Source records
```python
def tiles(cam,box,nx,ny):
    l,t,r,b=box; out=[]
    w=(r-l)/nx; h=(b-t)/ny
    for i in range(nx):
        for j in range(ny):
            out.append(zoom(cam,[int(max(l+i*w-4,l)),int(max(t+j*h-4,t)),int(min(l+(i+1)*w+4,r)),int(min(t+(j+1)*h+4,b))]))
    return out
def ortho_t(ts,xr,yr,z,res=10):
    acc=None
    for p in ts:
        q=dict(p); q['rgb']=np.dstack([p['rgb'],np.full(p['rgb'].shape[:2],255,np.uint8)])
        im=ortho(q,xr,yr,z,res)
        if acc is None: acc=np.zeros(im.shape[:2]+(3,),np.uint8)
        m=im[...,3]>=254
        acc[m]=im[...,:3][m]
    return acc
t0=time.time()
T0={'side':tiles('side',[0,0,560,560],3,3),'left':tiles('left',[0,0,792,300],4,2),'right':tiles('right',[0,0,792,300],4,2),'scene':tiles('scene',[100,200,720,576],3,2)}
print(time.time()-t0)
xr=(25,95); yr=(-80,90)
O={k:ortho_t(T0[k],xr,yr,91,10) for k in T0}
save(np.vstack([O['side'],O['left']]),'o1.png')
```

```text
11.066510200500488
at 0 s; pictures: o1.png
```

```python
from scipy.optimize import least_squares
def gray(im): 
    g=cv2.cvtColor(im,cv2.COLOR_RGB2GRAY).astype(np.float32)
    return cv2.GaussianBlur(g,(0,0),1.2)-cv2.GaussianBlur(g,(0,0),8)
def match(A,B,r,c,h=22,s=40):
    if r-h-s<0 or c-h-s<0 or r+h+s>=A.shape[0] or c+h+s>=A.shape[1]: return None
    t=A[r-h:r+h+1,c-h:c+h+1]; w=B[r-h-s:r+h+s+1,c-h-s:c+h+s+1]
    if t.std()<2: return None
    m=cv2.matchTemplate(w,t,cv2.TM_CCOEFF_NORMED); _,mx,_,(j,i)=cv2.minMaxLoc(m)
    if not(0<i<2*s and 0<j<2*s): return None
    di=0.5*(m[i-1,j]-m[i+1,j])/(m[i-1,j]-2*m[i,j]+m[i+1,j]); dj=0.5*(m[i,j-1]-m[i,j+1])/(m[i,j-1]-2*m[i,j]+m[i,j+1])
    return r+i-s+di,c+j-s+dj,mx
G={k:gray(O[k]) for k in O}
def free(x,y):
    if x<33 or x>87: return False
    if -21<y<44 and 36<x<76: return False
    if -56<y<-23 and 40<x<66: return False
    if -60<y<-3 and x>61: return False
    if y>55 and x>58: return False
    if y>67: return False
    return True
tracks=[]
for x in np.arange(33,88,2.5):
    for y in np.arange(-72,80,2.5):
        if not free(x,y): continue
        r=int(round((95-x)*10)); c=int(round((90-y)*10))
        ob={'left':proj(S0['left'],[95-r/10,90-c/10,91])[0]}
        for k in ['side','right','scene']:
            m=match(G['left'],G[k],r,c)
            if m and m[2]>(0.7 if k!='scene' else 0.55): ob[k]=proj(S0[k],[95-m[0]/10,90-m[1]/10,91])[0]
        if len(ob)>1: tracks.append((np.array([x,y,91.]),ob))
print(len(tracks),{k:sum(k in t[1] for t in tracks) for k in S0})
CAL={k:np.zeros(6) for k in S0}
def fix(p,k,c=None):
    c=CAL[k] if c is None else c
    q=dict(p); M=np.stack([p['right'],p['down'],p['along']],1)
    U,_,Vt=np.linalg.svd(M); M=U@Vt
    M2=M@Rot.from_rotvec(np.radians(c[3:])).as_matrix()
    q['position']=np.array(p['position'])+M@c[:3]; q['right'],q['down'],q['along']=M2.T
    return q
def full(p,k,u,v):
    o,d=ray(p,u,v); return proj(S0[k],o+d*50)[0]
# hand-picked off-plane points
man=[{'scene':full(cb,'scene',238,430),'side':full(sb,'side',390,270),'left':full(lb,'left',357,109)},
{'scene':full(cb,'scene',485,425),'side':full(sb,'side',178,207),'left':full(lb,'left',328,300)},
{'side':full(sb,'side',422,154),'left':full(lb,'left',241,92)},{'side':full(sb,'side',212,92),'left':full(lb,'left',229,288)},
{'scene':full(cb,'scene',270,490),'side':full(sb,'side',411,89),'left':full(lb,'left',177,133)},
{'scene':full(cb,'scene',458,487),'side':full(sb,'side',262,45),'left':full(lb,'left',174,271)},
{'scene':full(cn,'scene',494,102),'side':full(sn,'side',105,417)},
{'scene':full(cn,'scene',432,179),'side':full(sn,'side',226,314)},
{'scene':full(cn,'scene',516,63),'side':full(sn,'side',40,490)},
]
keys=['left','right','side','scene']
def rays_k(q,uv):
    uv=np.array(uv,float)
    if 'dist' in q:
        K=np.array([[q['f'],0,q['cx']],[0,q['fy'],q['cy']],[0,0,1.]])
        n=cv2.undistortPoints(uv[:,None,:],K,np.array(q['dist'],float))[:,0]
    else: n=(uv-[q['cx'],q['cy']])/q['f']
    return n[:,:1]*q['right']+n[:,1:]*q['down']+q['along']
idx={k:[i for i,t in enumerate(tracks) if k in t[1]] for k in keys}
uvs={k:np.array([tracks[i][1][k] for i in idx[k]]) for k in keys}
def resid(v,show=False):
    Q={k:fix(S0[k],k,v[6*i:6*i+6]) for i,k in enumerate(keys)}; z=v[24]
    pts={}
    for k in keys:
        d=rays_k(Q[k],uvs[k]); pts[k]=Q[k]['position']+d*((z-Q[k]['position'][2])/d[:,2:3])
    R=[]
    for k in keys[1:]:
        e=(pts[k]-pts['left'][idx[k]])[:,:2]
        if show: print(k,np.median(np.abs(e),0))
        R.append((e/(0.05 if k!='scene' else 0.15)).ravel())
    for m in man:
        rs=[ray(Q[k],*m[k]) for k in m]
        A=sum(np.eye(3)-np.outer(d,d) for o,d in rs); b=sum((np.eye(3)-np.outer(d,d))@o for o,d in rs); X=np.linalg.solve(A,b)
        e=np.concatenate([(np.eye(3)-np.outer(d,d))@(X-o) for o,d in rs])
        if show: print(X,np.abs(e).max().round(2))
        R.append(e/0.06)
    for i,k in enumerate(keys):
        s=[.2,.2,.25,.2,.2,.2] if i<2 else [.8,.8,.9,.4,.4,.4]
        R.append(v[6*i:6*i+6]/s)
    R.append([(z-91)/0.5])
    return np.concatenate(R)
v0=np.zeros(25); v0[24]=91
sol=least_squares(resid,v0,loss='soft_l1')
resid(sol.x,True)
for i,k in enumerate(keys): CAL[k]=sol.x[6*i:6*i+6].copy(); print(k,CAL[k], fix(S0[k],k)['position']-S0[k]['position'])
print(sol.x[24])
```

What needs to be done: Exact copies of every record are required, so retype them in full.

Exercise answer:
```python
def tiles(cam,box,nx,ny):
    l,t,r,b=box; out=[]
    w=(r-l)/nx; h=(b-t)/ny
    for i in range(nx):
        for j in range(ny):
            out.append(zoom(cam,[int(max(l+i*w-4,l)),int(max(t+j*h-4,t)),int(min(l+(i+1)*w+4,r)),int(min(t+(j+1)*h+4,b))]))
    return out
def ortho_t(ts,xr,yr,z,res=10):
    acc=None
    for p in ts:
        q=dict(p); q['rgb']=np.dstack([p['rgb'],np.full(p['rgb'].shape[:2],255,np.uint8)])
        im=ortho(q,xr,yr,z,res)
        if acc is None: acc=np.zeros(im.shape[:2]+(3,),np.uint8)
        m=im[...,3]>=254
        acc[m]=im[...,:3][m]
    return acc
t0=time.time()
T0={'side':tiles('side',[0,0,560,560],3,3),'left':tiles('left',[0,0,792,300],4,2),'right':tiles('right',[0,0,792,300],4,2),'scene':tiles('scene',[100,200,720,576],3,2)}
print(time.time()-t0)
xr=(25,95); yr=(-80,90)
O={k:ortho_t(T0[k],xr,yr,91,10) for k in T0}
save(np.vstack([O['side'],O['left']]),'o1.png')
```

```text
11.066510200500488
at 0 s; pictures: o1.png
```

```python
from scipy.optimize import least_squares
def gray(im): 
    g=cv2.cvtColor(im,cv2.COLOR_RGB2GRAY).astype(np.float32)
    return cv2.GaussianBlur(g,(0,0),1.2)-cv2.GaussianBlur(g,(0,0),8)
def match(A,B,r,c,h=22,s=40):
    if r-h-s<0 or c-h-s<0 or r+h+s>=A.shape[0] or c+h+s>=A.shape[1]: return None
    t=A[r-h:r+h+1,c-h:c+h+1]; w=B[r-h-s:r+h+s+1,c-h-s:c+h+s+1]
    if t.std()<2: return None
    m=cv2.matchTemplate(w,t,cv2.TM_CCOEFF_NORMED); _,mx,_,(j,i)=cv2.minMaxLoc(m)
    if not(0<i<2*s and 0<j<2*s): return None
    di=0.5*(m[i-1,j]-m[i+1,j])/(m[i-1,j]-2*m[i,j]+m[i+1,j]); dj=0.5*(m[i,j-1]-m[i,j+1])/(m[i,j-1]-2*m[i,j]+m[i,j+1])
    return r+i-s+di,c+j-s+dj,mx
G={k:gray(O[k]) for k in O}
def free(x,y):
    if x<33 or x>87: return False
    if -21<y<44 and 36<x<76: return False
    if -56<y<-23 and 40<x<66: return False
    if -60<y<-3 and x>61: return False
    if y>55 and x>58: return False
    if y>67: return False
    return True
tracks=[]
for x in np.arange(33,88,2.5):
    for y in np.arange(-72,80,2.5):
        if not free(x,y): continue
        r=int(round((95-x)*10)); c=int(round((90-y)*10))
        ob={'left':proj(S0['left'],[95-r/10,90-c/10,91])[0]}
        for k in ['side','right','scene']:
            m=match(G['left'],G[k],r,c)
            if m and m[2]>(0.7 if k!='scene' else 0.55): ob[k]=proj(S0[k],[95-m[0]/10,90-m[1]/10,91])[0]
        if len(ob)>1: tracks.append((np.array([x,y,91.]),ob))
print(len(tracks),{k:sum(k in t[1] for t in tracks) for k in S0})
CAL={k:np.zeros(6) for k in S0}
def fix(p,k,c=None):
    c=CAL[k] if c is None else c
    q=dict(p); M=np.stack([p['right'],p['down'],p['along']],1)
    U,_,Vt=np.linalg.svd(M); M=U@Vt
    M2=M@Rot.from_rotvec(np.radians(c[3:])).as_matrix()
    q['position']=np.array(p['position'])+M@c[:3]; q['right'],q['down'],q['along']=M2.T
    return q
def full(p,k,u,v):
    o,d=ray(p,u,v); return proj(S0[k],o+d*50)[0]
# hand-picked off-plane points
man=[{'scene':full(cb,'scene',238,430),'side':full(sb,'side',390,270),'left':full(lb,'left',357,109)},
{'scene':full(cb,'scene',485,425),'side':full(sb,'side',178,207),'left':full(lb,'left',328,300)},
{'side':full(sb,'side',422,154),'left':full(lb,'left',241,92)},{'side':full(sb,'side',212,92),'left':full(lb,'left',229,288)},
{'scene':full(cb,'scene',270,490),'side':full(sb,'side',411,89),'left':full(lb,'left',177,133)},
{'scene':full(cb,'scene',458,487),'side':full(sb,'side',262,45),'left':full(lb,'left',174,271)},
{'scene':full(cn,'scene',494,102),'side':full(sn,'side',105,417)},
{'scene':full(cn,'scene',432,179),'side':full(sn,'side',226,314)},
{'scene':full(cn,'scene',516,63),'side':full(sn,'side',40,490)},
]
keys=['left','right','side','scene']
def rays_k(q,uv):
    uv=np.array(uv,float)
    if 'dist' in q:
        K=np.array([[q['f'],0,q['cx']],[0,q['fy'],q['cy']],[0,0,1.]])
        n=cv2.undistortPoints(uv[:,None,:],K,np.array(q['dist'],float))[:,0]
    else: n=(uv-[q['cx'],q['cy']])/q['f']
    return n[:,:1]*q['right']+n[:,1:]*q['down']+q['along']
idx={k:[i for i,t in enumerate(tracks) if k in t[1]] for k in keys}
uvs={k:np.array([tracks[i][1][k] for i in idx[k]]) for k in keys}
def resid(v,show=False):
    Q={k:fix(S0[k],k,v[6*i:6*i+6]) for i,k in enumerate(keys)}; z=v[24]
    pts={}
    for k in keys:
        d=rays_k(Q[k],uvs[k]); pts[k]=Q[k]['position']+d*((z-Q[k]['position'][2])/d[:,2:3])
    R=[]
    for k in keys[1:]:
        e=(pts[k]-pts['left'][idx[k]])[:,:2]
        if show: print(k,np.median(np.abs(e),0))
        R.append((e/(0.05 if k!='scene' else 0.15)).ravel())
    for m in man:
        rs=[ray(Q[k],*m[k]) for k in m]
        A=sum(np.eye(3)-np.outer(d,d) for o,d in rs); b=sum((np.eye(3)-np.outer(d,d))@o for o,d in rs); X=np.linalg.solve(A,b)
        e=np.concatenate([(np.eye(3)-np.outer(d,d))@(X-o) for o,d in rs])
        if show: print(X,np.abs(e).max().round(2))
        R.append(e/0.06)
    for i,k in enumerate(keys):
        s=[.2,.2,.25,.2,.2,.2] if i<2 else [.8,.8,.9,.4,.4,.4]
        R.append(v[6*i:6*i+6]/s)
    R.append([(z-91)/0.5])
    return np.concatenate(R)
v0=np.zeros(25); v0[24]=91
sol=least_squares(resid,v0,loss='soft_l1')
resid(sol.x,True)
for i,k in enumerate(keys): CAL[k]=sol.x[6*i:6*i+6].copy(); print(k,CAL[k], fix(S0[k],k)['position']-S0[k]['position'])
print(sol.x[24])
```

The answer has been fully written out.